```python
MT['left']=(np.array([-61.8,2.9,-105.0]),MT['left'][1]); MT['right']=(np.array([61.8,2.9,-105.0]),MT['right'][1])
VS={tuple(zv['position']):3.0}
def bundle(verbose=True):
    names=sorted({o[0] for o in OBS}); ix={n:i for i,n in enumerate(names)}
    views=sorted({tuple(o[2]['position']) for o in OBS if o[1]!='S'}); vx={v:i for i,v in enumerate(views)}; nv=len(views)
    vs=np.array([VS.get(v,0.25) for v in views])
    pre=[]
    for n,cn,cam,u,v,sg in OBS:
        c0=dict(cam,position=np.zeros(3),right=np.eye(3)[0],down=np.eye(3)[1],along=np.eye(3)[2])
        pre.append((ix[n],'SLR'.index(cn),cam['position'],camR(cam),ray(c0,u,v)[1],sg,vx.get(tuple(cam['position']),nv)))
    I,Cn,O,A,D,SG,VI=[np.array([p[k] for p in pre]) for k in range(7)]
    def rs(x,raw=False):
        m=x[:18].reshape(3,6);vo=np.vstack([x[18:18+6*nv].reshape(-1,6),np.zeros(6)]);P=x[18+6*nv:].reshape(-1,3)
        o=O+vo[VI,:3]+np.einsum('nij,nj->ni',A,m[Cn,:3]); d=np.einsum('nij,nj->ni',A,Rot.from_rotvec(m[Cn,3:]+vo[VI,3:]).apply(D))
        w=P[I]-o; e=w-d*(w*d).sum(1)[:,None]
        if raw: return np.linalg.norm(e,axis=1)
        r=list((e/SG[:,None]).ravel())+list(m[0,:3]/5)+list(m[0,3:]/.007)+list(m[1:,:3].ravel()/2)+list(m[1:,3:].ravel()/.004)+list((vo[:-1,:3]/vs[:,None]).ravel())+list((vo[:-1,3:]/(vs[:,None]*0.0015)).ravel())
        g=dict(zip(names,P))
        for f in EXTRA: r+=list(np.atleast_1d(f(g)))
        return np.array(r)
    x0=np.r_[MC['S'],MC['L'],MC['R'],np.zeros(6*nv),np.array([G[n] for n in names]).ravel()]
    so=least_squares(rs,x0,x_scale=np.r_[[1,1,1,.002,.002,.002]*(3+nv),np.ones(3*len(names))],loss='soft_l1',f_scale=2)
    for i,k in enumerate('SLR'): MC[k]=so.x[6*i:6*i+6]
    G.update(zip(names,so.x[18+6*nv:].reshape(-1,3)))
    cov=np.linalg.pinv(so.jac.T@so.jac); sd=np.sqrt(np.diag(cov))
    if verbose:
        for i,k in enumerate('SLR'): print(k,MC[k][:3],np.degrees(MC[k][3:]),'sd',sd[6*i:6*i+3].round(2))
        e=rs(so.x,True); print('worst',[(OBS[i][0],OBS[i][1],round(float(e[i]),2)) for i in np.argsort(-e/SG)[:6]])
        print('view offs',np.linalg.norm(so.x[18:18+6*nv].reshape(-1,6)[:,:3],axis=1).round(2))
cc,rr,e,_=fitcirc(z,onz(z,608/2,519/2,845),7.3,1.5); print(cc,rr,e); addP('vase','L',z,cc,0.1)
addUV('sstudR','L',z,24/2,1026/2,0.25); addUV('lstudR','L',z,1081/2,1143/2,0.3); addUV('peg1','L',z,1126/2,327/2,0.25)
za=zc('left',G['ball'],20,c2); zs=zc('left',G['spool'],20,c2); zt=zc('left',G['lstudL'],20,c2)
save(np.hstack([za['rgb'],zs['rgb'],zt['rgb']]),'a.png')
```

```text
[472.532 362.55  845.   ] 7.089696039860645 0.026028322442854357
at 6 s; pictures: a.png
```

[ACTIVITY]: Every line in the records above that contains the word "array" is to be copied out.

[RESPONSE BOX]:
MT['left']=(np.array([-61.8,2.9,-105.0]),MT['left'][1]); MT['right']=(np.array([61.8,2.9,-105.0]),MT['right'][1])
    vs=np.array([VS.get(v,0.25) for v in views])
    I,Cn,O,A,D,SG,VI=[np.array([p[k] for p in pre]) for k in range(7)]
        return np.array(r)
    x0=np.r_[MC['S'],MC['L'],MC['R'],np.zeros(6*nv),np.array([G[n] for n in names]).ravel()]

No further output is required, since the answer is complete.